Para continuar, me asombra el increíble autoengaño colectivo de que se estaba luchando contra el reloj para rescatar no un cadáver, palabra tabú, sino «a Julen», como si el pobre niño siguiese vivo (igual que sacar «a Franco» de los Caídos), cuando su fallecimiento nada más caer no sólo era seguro sino lo mejor que le pudo pasar. Me pregunto si para aceptar y trasmitir esta triste realidad que nadie se atrevió a verbalizar se necesita un batallón de 25 psicólogos y un ejército de 300 ingenieros, zapadores y mineros desmontando una finca (ojo: particular) día y noche con un coste de millones de esos euros que, como dijo una vez la patética vicesánchez que padecemos, no son de nadie.
Y para terminar, las «responsabilidades». Ahora intentarán emplumar al pocero, al dueño de la finca, a la Confederación Hidrográfica, al Ayuntamiento, a la Junta de Andalucía y al sursum corda. Pero los principales responsables de permitir que un niño de dos años corretee por un terreno peligroso sin una estrechísima vigilancia son sus padres.

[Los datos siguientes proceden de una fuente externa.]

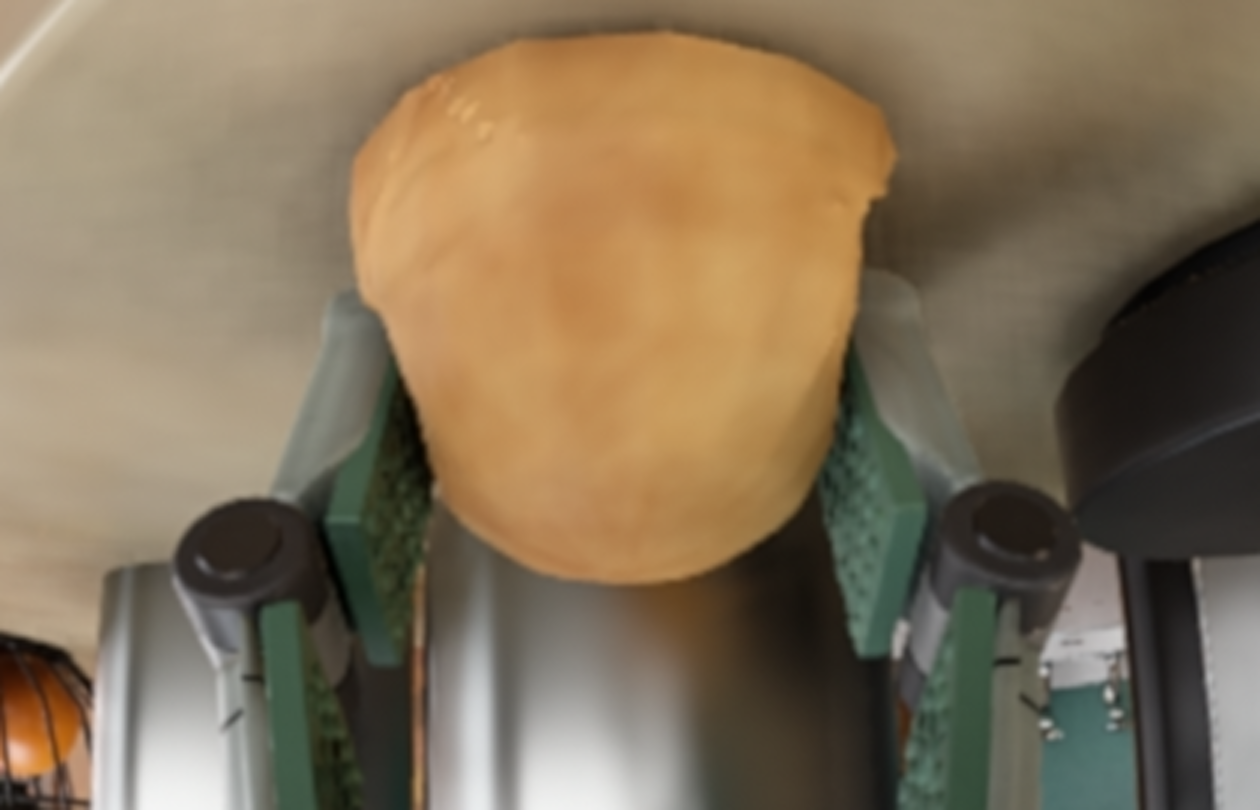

Si les parezco duro, lean el relato de los hechos que el papá de la criatura contó a DIARIO SUR tres días después de la tragedia:
«Estábamos preparando una paella. Yo estaba echando leña al fuego y mi mujer cogió el teléfono para avisar de que no iba al trabajo (en una hamburguesería). Ella estaba con Julen y me pidió que yo le echara un ojo mientras llamaba. El crío estaba a cuatro o cinco metros. Yo fui a coger un par de troncos y el niño echó a correr. Cuando me di cuenta el chiquillo estaba a diez o quince metros…» Su prima salió tras él gritando ¡el niño, el niño! y él la siguió pero solo pudieron ver cómo el pequeño desaparecía.
Lejos de reconocer su negligencia, los padres se han personado en el procedimiento penal abierto. Qué más les dará a quién acabe condenando esta Justicia que, como sabemos, es ciega. Los desdichados ya han pagado y bien caro un fatal descuido que, empero, no debe privarles de la compasión que ante tamañas desgracias ajenas clama desde lo más profundo de nuestra humanidad.